A pesar de todo, a pesar de su presencia y cercanía, en mi sigue suscitando una serie de interrogantes que sólo encuentran su respuesta en Dios: ¿qué es la vida que hoy tengo y mañana no? ¿qué es el hombre, capaz de tanto, sin el aliento de esa vida? ¿para qué tanto esfuerzo, sacrificio, superación, dolor…? ¿para nada?…Repito, sólo en Dios encuentro paz, certeza y esperanza.
Pero la muerte además de traernos interrogantes también nos trae certezas. Seguro que todos hemos escuchado alguna frase: “llega cuando menos lo esperamos” “alcanza a todos” “no pide permiso para entrar” “desde ella la vida adquiere su verdadera dimensión”…
A mi personalmente tener a la muerte por compañera de trabajo me ha ayudado a valorar más a los que tengo a mi lado: padres, hermanos, amigos…a los que hoy puedo amar en directo, a los que puedo decirles gracias por lo mucho que me dan, a los que puedo pedir perdón sin tener cuentas pendientes con ellos, a los que puedo sencillamente dar un beso, tender mi mano o sonreír, porque hoy están a mi lado y habrá un día que aunque quiera no podré, porque ya no estarán a mi lado aquí en la tierra. Por eso a veces, desde mi hospital, me gusta mirar en silencio a esos seres queridos que Dios a puesto a mi lado y saborear su presencia, sus cualidades, sus años con su juventud o su ancianidad, y hasta sus defectos y “manías” que también me recuerdan que están vivos.

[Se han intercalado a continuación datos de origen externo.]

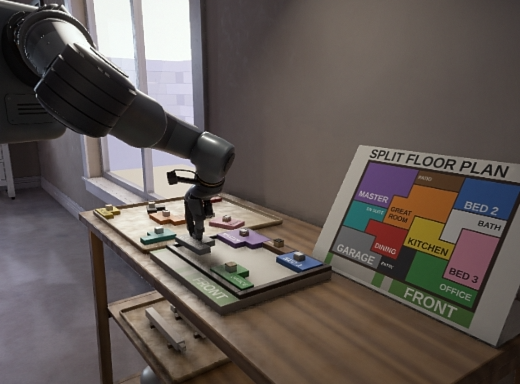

Cuántos, al perder un ser querido, siente un remordimiento de conciencia por lo que hicieron o dejaron de hacer con esa persona que acaba de partir de este mundo; cuántos, si pudieran “rebobinar” la vida compartida con los que ya no están, los amarían más intensamente.
Por eso al llegar el mes de noviembre, mes en que recordamos especialmente a nuestros difuntos, con la gracia de Dios, pensemos también en los vivos que tenemos a nuestro lado y entreguemos todo nuestro corazón mientras estén junto a nosotros.
Que no tenga la muerte que arrebatarnos a los que queremos, para que caigamos en la cuenta de que siempre podemos amar más y mejor, para darnos cuenta de lo insustituible que es un padre, una madre, un esposo, una esposa, un hijo, una hija, una amigo, una amiga…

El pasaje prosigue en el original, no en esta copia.